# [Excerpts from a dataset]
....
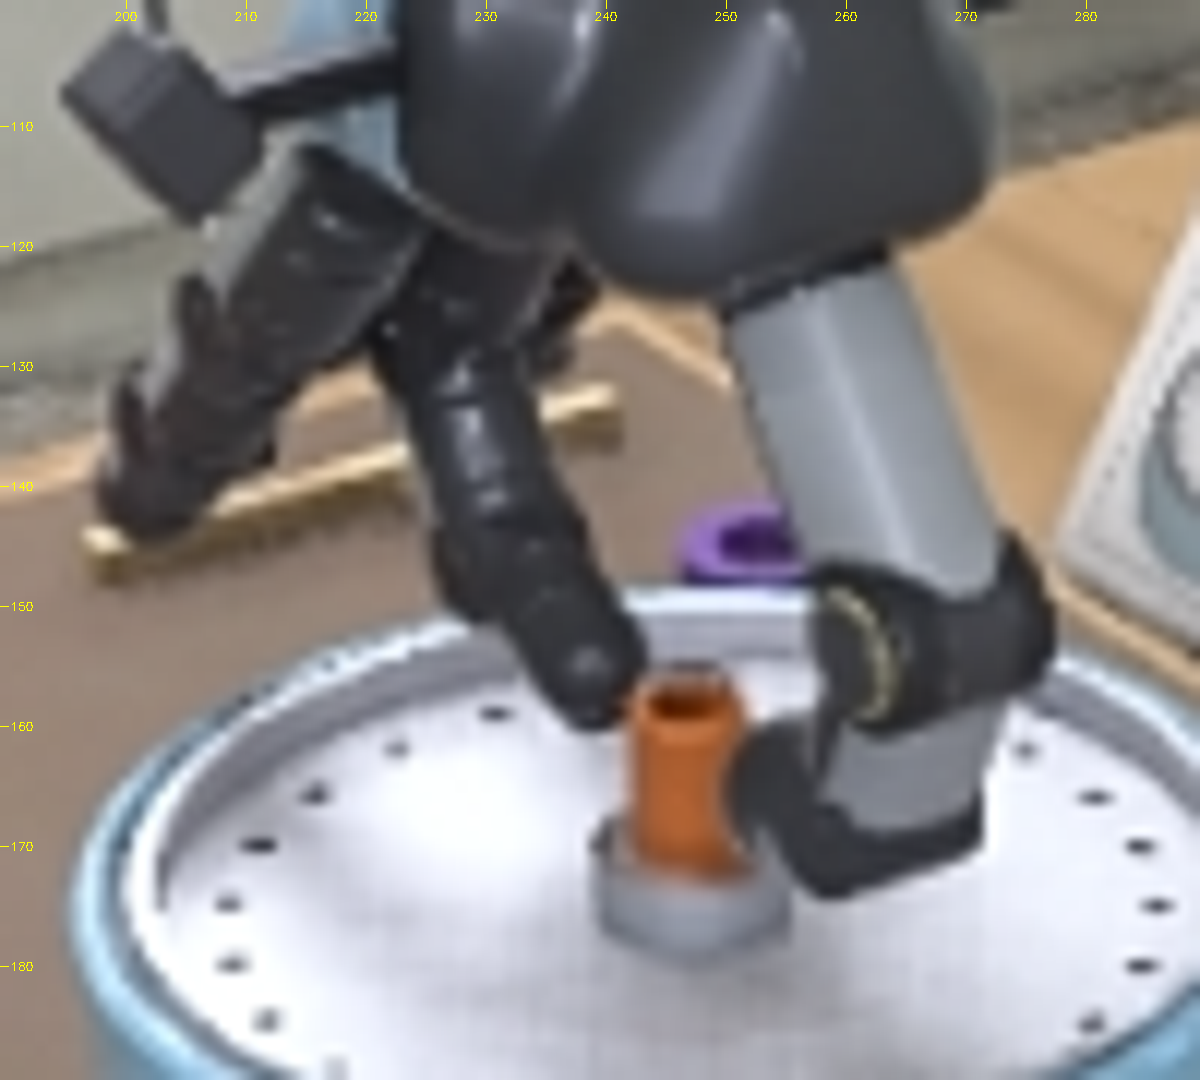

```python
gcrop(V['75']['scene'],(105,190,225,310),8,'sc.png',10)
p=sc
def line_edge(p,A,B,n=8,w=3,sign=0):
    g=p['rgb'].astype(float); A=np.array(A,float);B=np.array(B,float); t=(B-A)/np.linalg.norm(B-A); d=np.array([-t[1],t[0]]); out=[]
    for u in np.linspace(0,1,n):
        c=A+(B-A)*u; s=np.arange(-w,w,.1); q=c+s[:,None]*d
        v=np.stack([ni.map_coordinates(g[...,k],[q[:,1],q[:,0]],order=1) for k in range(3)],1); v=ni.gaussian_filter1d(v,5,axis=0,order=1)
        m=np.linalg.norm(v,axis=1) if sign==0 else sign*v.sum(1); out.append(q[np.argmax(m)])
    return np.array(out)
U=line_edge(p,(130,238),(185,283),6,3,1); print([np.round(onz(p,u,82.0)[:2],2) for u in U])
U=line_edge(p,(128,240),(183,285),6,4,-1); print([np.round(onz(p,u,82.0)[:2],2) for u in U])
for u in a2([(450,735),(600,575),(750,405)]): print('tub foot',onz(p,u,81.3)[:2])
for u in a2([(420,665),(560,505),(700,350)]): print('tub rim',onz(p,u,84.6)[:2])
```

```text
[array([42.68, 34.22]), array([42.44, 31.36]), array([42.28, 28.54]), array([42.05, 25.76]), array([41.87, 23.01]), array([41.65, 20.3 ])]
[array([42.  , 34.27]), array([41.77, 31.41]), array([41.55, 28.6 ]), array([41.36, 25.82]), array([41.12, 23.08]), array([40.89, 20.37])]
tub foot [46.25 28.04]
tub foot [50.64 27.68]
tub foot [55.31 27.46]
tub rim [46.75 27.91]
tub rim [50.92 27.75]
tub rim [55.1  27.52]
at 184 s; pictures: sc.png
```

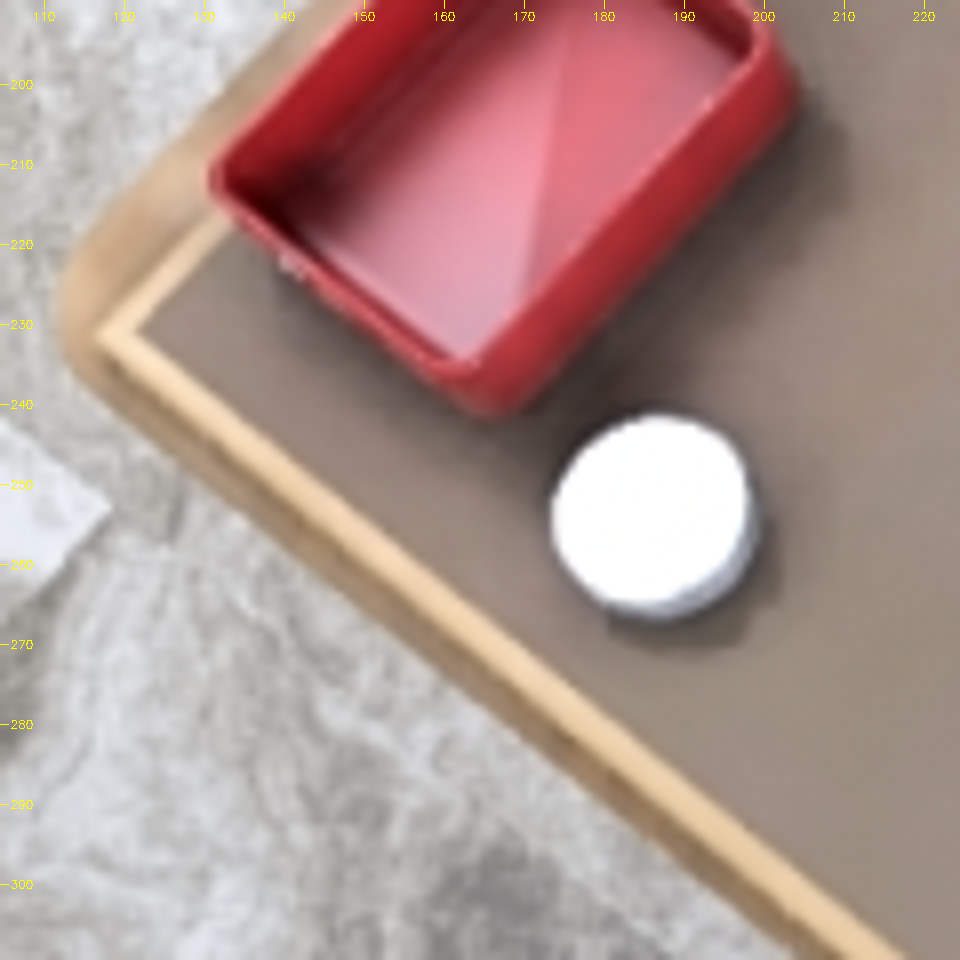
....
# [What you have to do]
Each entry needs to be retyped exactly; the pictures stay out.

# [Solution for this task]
```python
gcrop(V['75']['scene'],(105,190,225,310),8,'sc.png',10)
p=sc
def line_edge(p,A,B,n=8,w=3,sign=0):
    g=p['rgb'].astype(float); A=np.array(A,float);B=np.array(B,float); t=(B-A)/np.linalg.norm(B-A); d=np.array([-t[1],t[0]]); out=[]
    for u in np.linspace(0,1,n):
        c=A+(B-A)*u; s=np.arange(-w,w,.1); q=c+s[:,None]*d
        v=np.stack([ni.map_coordinates(g[...,k],[q[:,1],q[:,0]],order=1) for k in range(3)],1); v=ni.gaussian_filter1d(v,5,axis=0,order=1)
        m=np.linalg.norm(v,axis=1) if sign==0 else sign*v.sum(1); out.append(q[np.argmax(m)])
    return np.array(out)
U=line_edge(p,(130,238),(185,283),6,3,1); print([np.round(onz(p,u,82.0)[:2],2) for u in U])
U=line_edge(p,(128,240),(183,285),6,4,-1); print([np.round(onz(p,u,82.0)[:2],2) for u in U])
for u in a2([(450,735),(600,575),(750,405)]): print('tub foot',onz(p,u,81.3)[:2])
for u in a2([(420,665),(560,505),(700,350)]): print('tub rim',onz(p,u,84.6)[:2])
```

```text
[array([42.68, 34.22]), array([42.44, 31.36]), array([42.28, 28.54]), array([42.05, 25.76]), array([41.87, 23.01]), array([41.65, 20.3 ])]
[array([42.  , 34.27]), array([41.77, 31.41]), array([41.55, 28.6 ]), array([41.36, 25.82]), array([41.12, 23.08]), array([40.89, 20.37])]
tub foot [46.25 28.04]
tub foot [50.64 27.68]
tub foot [55.31 27.46]
tub rim [46.75 27.91]
tub rim [50.92 27.75]
tub rim [55.1  27.52]
at 184 s; pictures: sc.png
```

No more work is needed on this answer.